Estrogens increase the risk of endometrial cancer. Close clinical surveillance of all women taking estrogens is important. Adequate diagnostic measures, including endometrial sampling when indicated, should be undertaken to rule out malignancy in all cases of abnormal vaginal bleeding. There is no evidence that the use of “natural” estrogens results in a different endometrial risk profile than synthetic estrogens at equivalent doses. Long-term continuous administration of estrogen, with or without progestin, has also shown increased risk of breast and ovarian cancers.

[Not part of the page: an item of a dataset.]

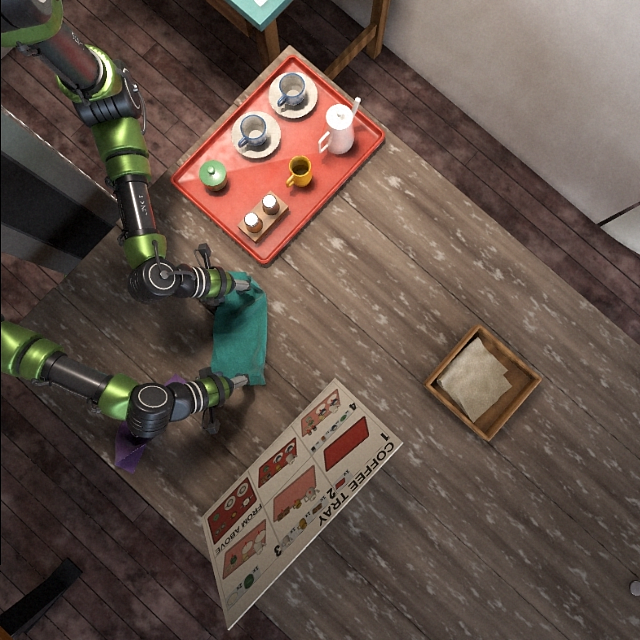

Cardiovascular and other risks. Estrogens with or without progestins should not be used for the prevention of cardiovascular disease or dementia.

The Women’s Health Initiative (WHI) studies reported increased risks of stroke and DVT in postmenopausal women (50 to 79) during 6.8 and 7.1 years of treatment, respectively, with daily oral conjugated estrogens (CE) 0.625 mg alone, relative to placebo, and increased risks of myocardial infarction, stroke, invasive breast cancer, pulmonary emboli, and DVT in postmenopausal women (50 to 79) during 5.6 years of treatment with daily oral CE 0.625 mg and medroxyprogesterone acetate (MPA) 2.5 mg, relative to placebo.

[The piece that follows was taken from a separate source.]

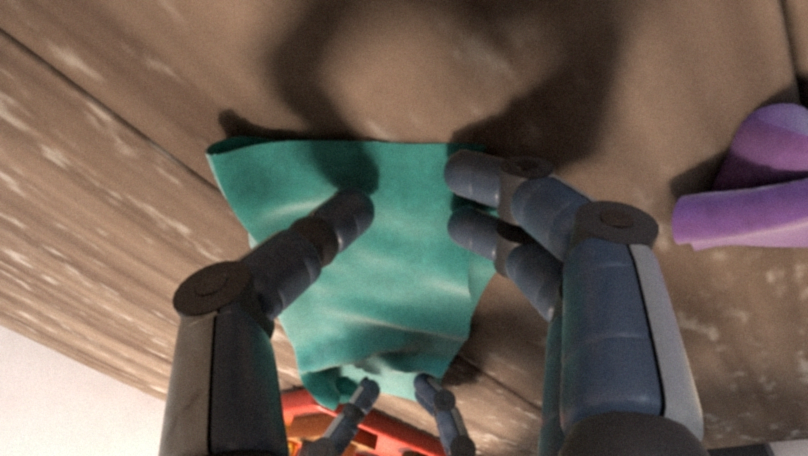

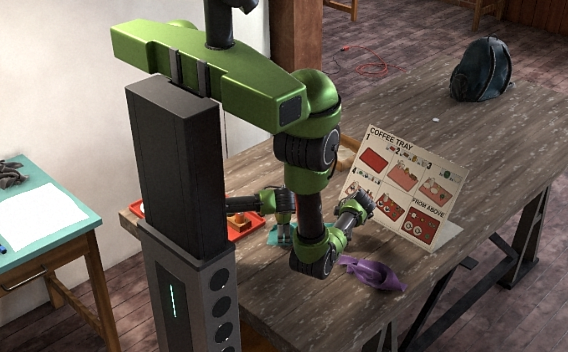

The WHI Memory Study (WHIMS) reported increased risk of developing probable dementia in postmenopausal women 65 or older during 5.2 years of treatment with daily oral CE 0.625 mg alone and during 4 years of treatment with daily oral CE 0.625 mg and MPA 2.5 mg, relative to placebo. It is unknown whether this finding applies to younger postmenopausal women.

These risks should be assumed to be similar for other combinations and dosage forms of estrogens and progestins.

The less common but serious risks reported with estrogen therapy include certain cardiovascular disorders, certain malignant neoplasms, dementia, gallbladder disease, hypercalcemia and visual abnormalities.

The most frequently reported adverse events in Divigel^® clinical trials were nasopharyngitis, upper respiratory tract infection, vaginal mycosis, breast tenderness and metrorrhagia.

Estrogens with or without progestins should be prescribed at the lowest effective doses and for the shortest duration consistent with treatment goals and risks for the individual woman.

This safety information is not all-inclusive. Please see full Prescribing Information, including black box and other warnings.

For more information, call 1-800-654-2299.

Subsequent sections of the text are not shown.